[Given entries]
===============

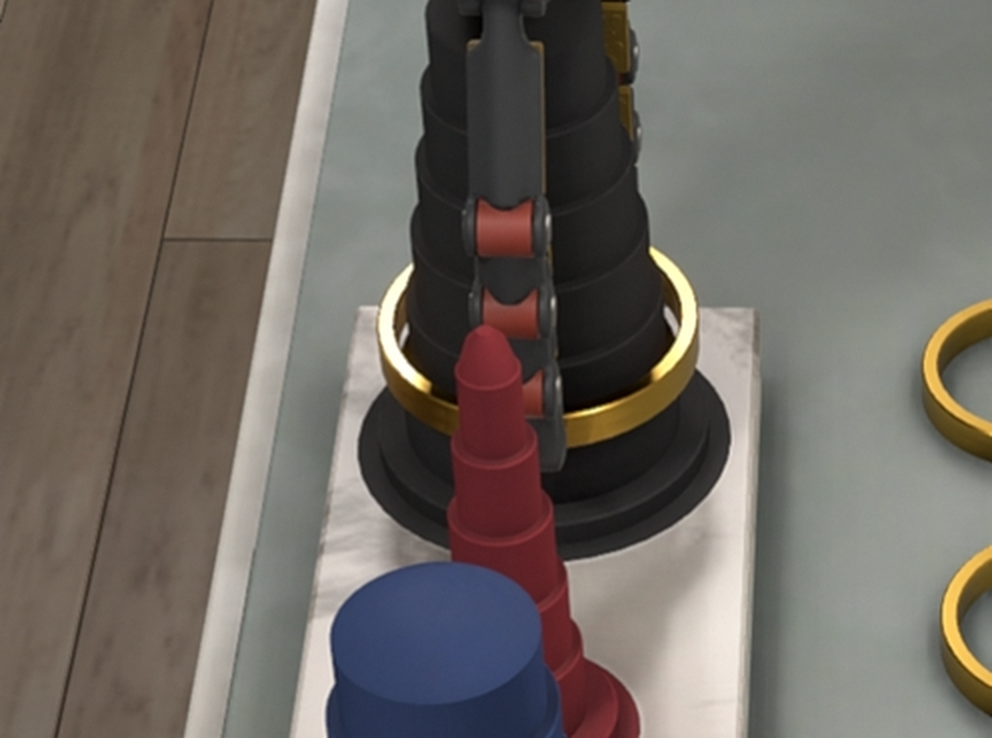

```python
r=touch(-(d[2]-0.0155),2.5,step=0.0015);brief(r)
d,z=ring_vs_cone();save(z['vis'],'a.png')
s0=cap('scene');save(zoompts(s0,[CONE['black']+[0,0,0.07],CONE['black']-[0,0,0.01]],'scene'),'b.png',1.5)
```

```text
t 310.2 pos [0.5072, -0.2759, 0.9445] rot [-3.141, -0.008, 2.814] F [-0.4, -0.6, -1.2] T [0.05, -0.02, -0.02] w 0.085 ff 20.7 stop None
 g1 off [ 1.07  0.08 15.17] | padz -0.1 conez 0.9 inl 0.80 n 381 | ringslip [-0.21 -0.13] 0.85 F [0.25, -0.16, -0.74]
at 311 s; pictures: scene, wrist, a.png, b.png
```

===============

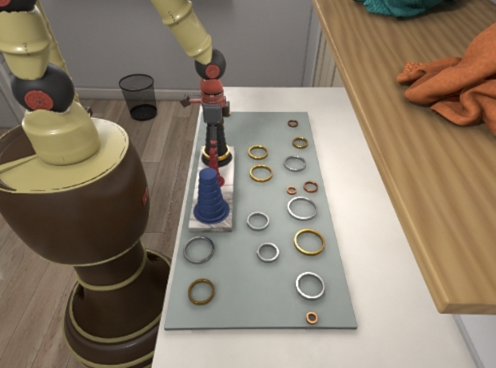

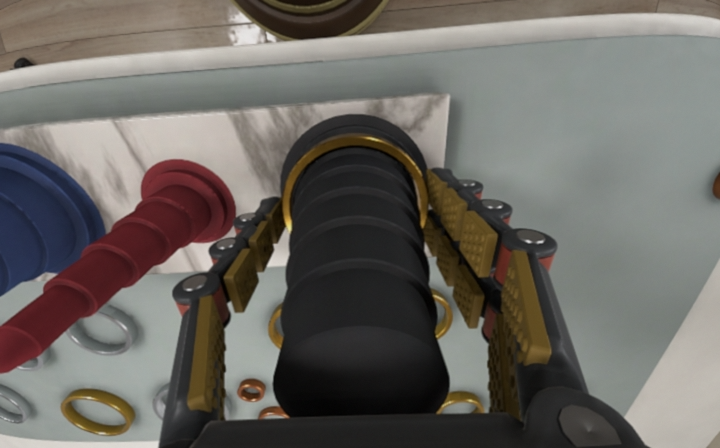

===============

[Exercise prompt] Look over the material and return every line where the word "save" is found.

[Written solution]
d,z=ring_vs_cone();save(z['vis'],'a.png')
s0=cap('scene');save(zoompts(s0,[CONE['black']+[0,0,0.07],CONE['black']-[0,0,0.01]],'scene'),'b.png',1.5)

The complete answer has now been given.